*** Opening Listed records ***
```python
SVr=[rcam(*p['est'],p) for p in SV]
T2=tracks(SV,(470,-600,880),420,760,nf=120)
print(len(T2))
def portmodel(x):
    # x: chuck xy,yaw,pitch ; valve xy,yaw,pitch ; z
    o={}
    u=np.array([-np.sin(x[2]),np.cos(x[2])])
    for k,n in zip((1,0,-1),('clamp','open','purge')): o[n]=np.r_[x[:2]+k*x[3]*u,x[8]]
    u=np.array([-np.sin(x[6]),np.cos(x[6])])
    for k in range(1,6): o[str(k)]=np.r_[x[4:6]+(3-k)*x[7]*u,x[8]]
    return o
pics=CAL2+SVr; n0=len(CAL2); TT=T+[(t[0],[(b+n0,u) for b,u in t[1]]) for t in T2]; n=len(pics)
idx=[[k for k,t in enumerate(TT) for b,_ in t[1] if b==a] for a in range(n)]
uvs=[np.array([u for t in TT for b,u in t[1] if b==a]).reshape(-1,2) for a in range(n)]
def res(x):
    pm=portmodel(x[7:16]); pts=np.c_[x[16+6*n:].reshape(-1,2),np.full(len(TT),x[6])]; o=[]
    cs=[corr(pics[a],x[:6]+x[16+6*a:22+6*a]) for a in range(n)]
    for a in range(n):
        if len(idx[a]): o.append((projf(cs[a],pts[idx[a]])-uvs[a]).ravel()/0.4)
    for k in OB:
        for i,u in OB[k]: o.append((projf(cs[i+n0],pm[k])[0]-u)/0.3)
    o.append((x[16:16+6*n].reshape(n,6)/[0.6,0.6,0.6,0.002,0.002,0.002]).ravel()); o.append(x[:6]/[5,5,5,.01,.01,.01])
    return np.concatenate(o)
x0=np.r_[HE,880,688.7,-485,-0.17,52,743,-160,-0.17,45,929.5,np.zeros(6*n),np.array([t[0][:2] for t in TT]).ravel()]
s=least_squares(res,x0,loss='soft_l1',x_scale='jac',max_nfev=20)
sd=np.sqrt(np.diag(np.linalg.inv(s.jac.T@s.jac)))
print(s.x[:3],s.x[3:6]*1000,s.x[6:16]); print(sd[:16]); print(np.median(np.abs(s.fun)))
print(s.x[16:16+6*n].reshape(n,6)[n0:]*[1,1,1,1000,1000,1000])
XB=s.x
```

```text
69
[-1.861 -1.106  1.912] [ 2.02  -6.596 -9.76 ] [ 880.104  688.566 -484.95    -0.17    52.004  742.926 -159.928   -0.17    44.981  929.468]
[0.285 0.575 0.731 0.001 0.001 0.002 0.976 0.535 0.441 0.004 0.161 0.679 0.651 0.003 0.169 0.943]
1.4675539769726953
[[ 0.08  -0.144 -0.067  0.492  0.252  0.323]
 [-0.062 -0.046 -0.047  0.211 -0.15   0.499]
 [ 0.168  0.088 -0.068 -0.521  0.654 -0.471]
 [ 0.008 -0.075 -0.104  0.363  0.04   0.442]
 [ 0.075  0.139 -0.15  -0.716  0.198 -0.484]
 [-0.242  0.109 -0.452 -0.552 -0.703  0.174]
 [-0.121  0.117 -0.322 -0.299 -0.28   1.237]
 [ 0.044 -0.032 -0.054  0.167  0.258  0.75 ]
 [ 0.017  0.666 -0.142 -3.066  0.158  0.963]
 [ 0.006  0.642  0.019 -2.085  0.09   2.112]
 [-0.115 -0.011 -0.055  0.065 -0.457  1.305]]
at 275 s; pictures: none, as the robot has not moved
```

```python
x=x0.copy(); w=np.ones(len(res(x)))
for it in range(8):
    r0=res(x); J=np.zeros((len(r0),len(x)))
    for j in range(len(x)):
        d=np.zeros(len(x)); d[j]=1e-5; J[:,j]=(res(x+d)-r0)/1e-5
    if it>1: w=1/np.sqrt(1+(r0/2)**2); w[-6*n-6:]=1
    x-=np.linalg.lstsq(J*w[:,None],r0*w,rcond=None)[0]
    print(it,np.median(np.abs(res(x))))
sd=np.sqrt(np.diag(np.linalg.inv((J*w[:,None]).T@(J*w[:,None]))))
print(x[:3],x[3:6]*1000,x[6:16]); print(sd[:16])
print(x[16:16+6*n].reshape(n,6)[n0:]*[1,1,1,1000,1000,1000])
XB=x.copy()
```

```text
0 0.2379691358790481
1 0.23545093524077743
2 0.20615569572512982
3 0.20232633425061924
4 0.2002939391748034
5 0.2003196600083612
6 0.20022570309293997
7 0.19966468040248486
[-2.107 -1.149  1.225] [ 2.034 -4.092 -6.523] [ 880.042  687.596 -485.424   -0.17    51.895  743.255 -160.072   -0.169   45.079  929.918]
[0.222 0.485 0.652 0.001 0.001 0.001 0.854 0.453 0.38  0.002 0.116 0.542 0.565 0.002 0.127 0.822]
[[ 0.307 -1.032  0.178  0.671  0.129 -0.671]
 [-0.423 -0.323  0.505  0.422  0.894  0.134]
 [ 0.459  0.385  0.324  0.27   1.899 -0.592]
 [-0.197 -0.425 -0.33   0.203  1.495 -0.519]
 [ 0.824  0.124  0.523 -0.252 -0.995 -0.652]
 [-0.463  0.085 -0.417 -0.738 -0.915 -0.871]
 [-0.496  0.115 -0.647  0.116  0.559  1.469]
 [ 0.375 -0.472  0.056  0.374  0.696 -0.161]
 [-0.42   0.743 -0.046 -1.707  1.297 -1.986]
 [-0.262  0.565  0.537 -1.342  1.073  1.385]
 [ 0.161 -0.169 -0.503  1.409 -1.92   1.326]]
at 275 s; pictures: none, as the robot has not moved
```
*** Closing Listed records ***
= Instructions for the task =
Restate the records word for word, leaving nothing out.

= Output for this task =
```python
SVr=[rcam(*p['est'],p) for p in SV]
T2=tracks(SV,(470,-600,880),420,760,nf=120)
print(len(T2))
def portmodel(x):
    # x: chuck xy,yaw,pitch ; valve xy,yaw,pitch ; z
    o={}
    u=np.array([-np.sin(x[2]),np.cos(x[2])])
    for k,n in zip((1,0,-1),('clamp','open','purge')): o[n]=np.r_[x[:2]+k*x[3]*u,x[8]]
    u=np.array([-np.sin(x[6]),np.cos(x[6])])
    for k in range(1,6): o[str(k)]=np.r_[x[4:6]+(3-k)*x[7]*u,x[8]]
    return o
pics=CAL2+SVr; n0=len(CAL2); TT=T+[(t[0],[(b+n0,u) for b,u in t[1]]) for t in T2]; n=len(pics)
idx=[[k for k,t in enumerate(TT) for b,_ in t[1] if b==a] for a in range(n)]
uvs=[np.array([u for t in TT for b,u in t[1] if b==a]).reshape(-1,2) for a in range(n)]
def res(x):
    pm=portmodel(x[7:16]); pts=np.c_[x[16+6*n:].reshape(-1,2),np.full(len(TT),x[6])]; o=[]
    cs=[corr(pics[a],x[:6]+x[16+6*a:22+6*a]) for a in range(n)]
    for a in range(n):
        if len(idx[a]): o.append((projf(cs[a],pts[idx[a]])-uvs[a]).ravel()/0.4)
    for k in OB:
        for i,u in OB[k]: o.append((projf(cs[i+n0],pm[k])[0]-u)/0.3)
    o.append((x[16:16+6*n].reshape(n,6)/[0.6,0.6,0.6,0.002,0.002,0.002]).ravel()); o.append(x[:6]/[5,5,5,.01,.01,.01])
    return np.concatenate(o)
x0=np.r_[HE,880,688.7,-485,-0.17,52,743,-160,-0.17,45,929.5,np.zeros(6*n),np.array([t[0][:2] for t in TT]).ravel()]
s=least_squares(res,x0,loss='soft_l1',x_scale='jac',max_nfev=20)
sd=np.sqrt(np.diag(np.linalg.inv(s.jac.T@s.jac)))
print(s.x[:3],s.x[3:6]*1000,s.x[6:16]); print(sd[:16]); print(np.median(np.abs(s.fun)))
print(s.x[16:16+6*n].reshape(n,6)[n0:]*[1,1,1,1000,1000,1000])
XB=s.x
```

```text
69
[-1.861 -1.106  1.912] [ 2.02  -6.596 -9.76 ] [ 880.104  688.566 -484.95    -0.17    52.004  742.926 -159.928   -0.17    44.981  929.468]
[0.285 0.575 0.731 0.001 0.001 0.002 0.976 0.535 0.441 0.004 0.161 0.679 0.651 0.003 0.169 0.943]
1.4675539769726953
[[ 0.08  -0.144 -0.067  0.492  0.252  0.323]
 [-0.062 -0.046 -0.047  0.211 -0.15   0.499]
 [ 0.168  0.088 -0.068 -0.521  0.654 -0.471]
 [ 0.008 -0.075 -0.104  0.363  0.04   0.442]
 [ 0.075  0.139 -0.15  -0.716  0.198 -0.484]
 [-0.242  0.109 -0.452 -0.552 -0.703  0.174]
 [-0.121  0.117 -0.322 -0.299 -0.28   1.237]
 [ 0.044 -0.032 -0.054  0.167  0.258  0.75 ]
 [ 0.017  0.666 -0.142 -3.066  0.158  0.963]
 [ 0.006  0.642  0.019 -2.085  0.09   2.112]
 [-0.115 -0.011 -0.055  0.065 -0.457  1.305]]
at 275 s; pictures: none, as the robot has not moved
```

```python
x=x0.copy(); w=np.ones(len(res(x)))
for it in range(8):
    r0=res(x); J=np.zeros((len(r0),len(x)))
    for j in range(len(x)):
        d=np.zeros(len(x)); d[j]=1e-5; J[:,j]=(res(x+d)-r0)/1e-5
    if it>1: w=1/np.sqrt(1+(r0/2)**2); w[-6*n-6:]=1
    x-=np.linalg.lstsq(J*w[:,None],r0*w,rcond=None)[0]
    print(it,np.median(np.abs(res(x))))
sd=np.sqrt(np.diag(np.linalg.inv((J*w[:,None]).T@(J*w[:,None]))))
print(x[:3],x[3:6]*1000,x[6:16]); print(sd[:16])
print(x[16:16+6*n].reshape(n,6)[n0:]*[1,1,1,1000,1000,1000])
XB=x.copy()
```

```text
0 0.2379691358790481
1 0.23545093524077743
2 0.20615569572512982
3 0.20232633425061924
4 0.2002939391748034
5 0.2003196600083612
6 0.20022570309293997
7 0.19966468040248486
[-2.107 -1.149  1.225] [ 2.034 -4.092 -6.523] [ 880.042  687.596 -485.424   -0.17    51.895  743.255 -160.072   -0.169   45.079  929.918]
[0.222 0.485 0.652 0.001 0.001 0.001 0.854 0.453 0.38  0.002 0.116 0.542 0.565 0.002 0.127 0.822]
[[ 0.307 -1.032  0.178  0.671  0.129 -0.671]
 [-0.423 -0.323  0.505  0.422  0.894  0.134]
 [ 0.459  0.385  0.324  0.27   1.899 -0.592]
 [-0.197 -0.425 -0.33   0.203  1.495 -0.519]
 [ 0.824  0.124  0.523 -0.252 -0.995 -0.652]
 [-0.463  0.085 -0.417 -0.738 -0.915 -0.871]
 [-0.496  0.115 -0.647  0.116  0.559  1.469]
 [ 0.375 -0.472  0.056  0.374  0.696 -0.161]
 [-0.42   0.743 -0.046 -1.707  1.297 -1.986]
 [-0.262  0.565  0.537 -1.342  1.073  1.385]
 [ 0.161 -0.169 -0.503  1.409 -1.92   1.326]]
at 275 s; pictures: none, as the robot has not moved
```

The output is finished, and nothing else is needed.